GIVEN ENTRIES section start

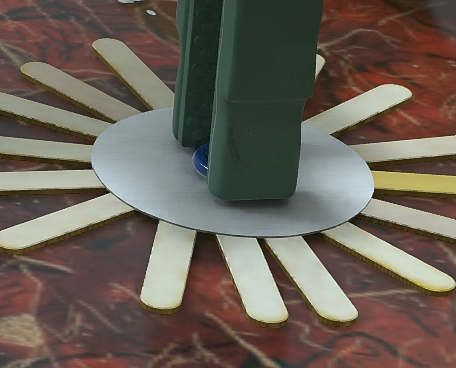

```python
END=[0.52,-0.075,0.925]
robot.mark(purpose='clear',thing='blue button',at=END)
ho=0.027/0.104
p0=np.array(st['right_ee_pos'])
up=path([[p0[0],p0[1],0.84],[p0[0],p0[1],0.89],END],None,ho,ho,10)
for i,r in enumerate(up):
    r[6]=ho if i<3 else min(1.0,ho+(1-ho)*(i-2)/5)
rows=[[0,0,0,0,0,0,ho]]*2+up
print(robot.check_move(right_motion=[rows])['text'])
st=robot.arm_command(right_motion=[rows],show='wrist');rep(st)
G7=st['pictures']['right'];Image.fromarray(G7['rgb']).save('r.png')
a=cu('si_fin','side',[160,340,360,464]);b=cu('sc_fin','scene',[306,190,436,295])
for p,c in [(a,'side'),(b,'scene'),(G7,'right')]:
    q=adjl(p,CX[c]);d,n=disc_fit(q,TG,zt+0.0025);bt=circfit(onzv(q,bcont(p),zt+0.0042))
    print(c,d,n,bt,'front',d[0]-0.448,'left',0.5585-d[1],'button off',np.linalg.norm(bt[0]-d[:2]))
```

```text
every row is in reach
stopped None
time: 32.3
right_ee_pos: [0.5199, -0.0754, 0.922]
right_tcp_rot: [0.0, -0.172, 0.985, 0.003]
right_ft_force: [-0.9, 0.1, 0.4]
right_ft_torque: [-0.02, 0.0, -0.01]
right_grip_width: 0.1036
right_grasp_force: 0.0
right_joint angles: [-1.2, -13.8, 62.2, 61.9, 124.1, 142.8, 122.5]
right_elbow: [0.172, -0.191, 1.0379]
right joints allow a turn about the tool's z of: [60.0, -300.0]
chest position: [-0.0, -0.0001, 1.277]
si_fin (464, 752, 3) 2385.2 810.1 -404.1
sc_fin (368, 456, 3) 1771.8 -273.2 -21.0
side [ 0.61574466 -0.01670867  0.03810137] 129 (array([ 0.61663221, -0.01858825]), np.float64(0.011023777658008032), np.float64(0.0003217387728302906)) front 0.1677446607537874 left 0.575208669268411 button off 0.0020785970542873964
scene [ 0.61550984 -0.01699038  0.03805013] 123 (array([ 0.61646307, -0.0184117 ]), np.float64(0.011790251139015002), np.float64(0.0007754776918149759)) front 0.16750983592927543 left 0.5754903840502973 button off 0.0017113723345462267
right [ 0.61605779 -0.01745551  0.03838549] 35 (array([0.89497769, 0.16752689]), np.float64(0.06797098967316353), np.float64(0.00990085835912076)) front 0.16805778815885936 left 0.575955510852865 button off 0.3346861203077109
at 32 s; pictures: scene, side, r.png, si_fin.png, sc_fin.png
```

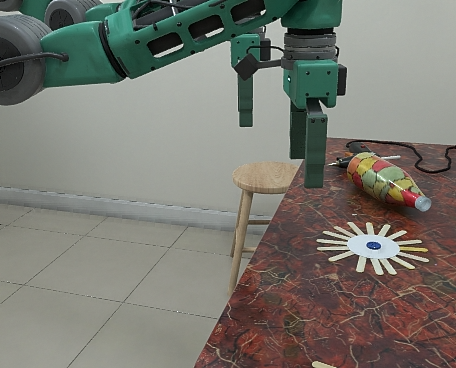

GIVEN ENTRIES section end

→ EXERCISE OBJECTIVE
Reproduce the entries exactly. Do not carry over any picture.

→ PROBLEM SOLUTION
```python
END=[0.52,-0.075,0.925]
robot.mark(purpose='clear',thing='blue button',at=END)
ho=0.027/0.104
p0=np.array(st['right_ee_pos'])
up=path([[p0[0],p0[1],0.84],[p0[0],p0[1],0.89],END],None,ho,ho,10)
for i,r in enumerate(up):
    r[6]=ho if i<3 else min(1.0,ho+(1-ho)*(i-2)/5)
rows=[[0,0,0,0,0,0,ho]]*2+up
print(robot.check_move(right_motion=[rows])['text'])
st=robot.arm_command(right_motion=[rows],show='wrist');rep(st)
G7=st['pictures']['right'];Image.fromarray(G7['rgb']).save('r.png')
a=cu('si_fin','side',[160,340,360,464]);b=cu('sc_fin','scene',[306,190,436,295])
for p,c in [(a,'side'),(b,'scene'),(G7,'right')]:
    q=adjl(p,CX[c]);d,n=disc_fit(q,TG,zt+0.0025);bt=circfit(onzv(q,bcont(p),zt+0.0042))
    print(c,d,n,bt,'front',d[0]-0.448,'left',0.5585-d[1],'button off',np.linalg.norm(bt[0]-d[:2]))
```

```text
every row is in reach
stopped None
time: 32.3
right_ee_pos: [0.5199, -0.0754, 0.922]
right_tcp_rot: [0.0, -0.172, 0.985, 0.003]
right_ft_force: [-0.9, 0.1, 0.4]
right_ft_torque: [-0.02, 0.0, -0.01]
right_grip_width: 0.1036
right_grasp_force: 0.0
right_joint angles: [-1.2, -13.8, 62.2, 61.9, 124.1, 142.8, 122.5]
right_elbow: [0.172, -0.191, 1.0379]
right joints allow a turn about the tool's z of: [60.0, -300.0]
chest position: [-0.0, -0.0001, 1.277]
si_fin (464, 752, 3) 2385.2 810.1 -404.1
sc_fin (368, 456, 3) 1771.8 -273.2 -21.0
side [ 0.61574466 -0.01670867  0.03810137] 129 (array([ 0.61663221, -0.01858825]), np.float64(0.011023777658008032), np.float64(0.0003217387728302906)) front 0.1677446607537874 left 0.575208669268411 button off 0.0020785970542873964
scene [ 0.61550984 -0.01699038  0.03805013] 123 (array([ 0.61646307, -0.0184117 ]), np.float64(0.011790251139015002), np.float64(0.0007754776918149759)) front 0.16750983592927543 left 0.5754903840502973 button off 0.0017113723345462267
right [ 0.61605779 -0.01745551  0.03838549] 35 (array([0.89497769, 0.16752689]), np.float64(0.06797098967316353), np.float64(0.00990085835912076)) front 0.16805778815885936 left 0.575955510852865 button off 0.3346861203077109
at 32 s; pictures: scene, side, r.png, si_fin.png, sc_fin.png
```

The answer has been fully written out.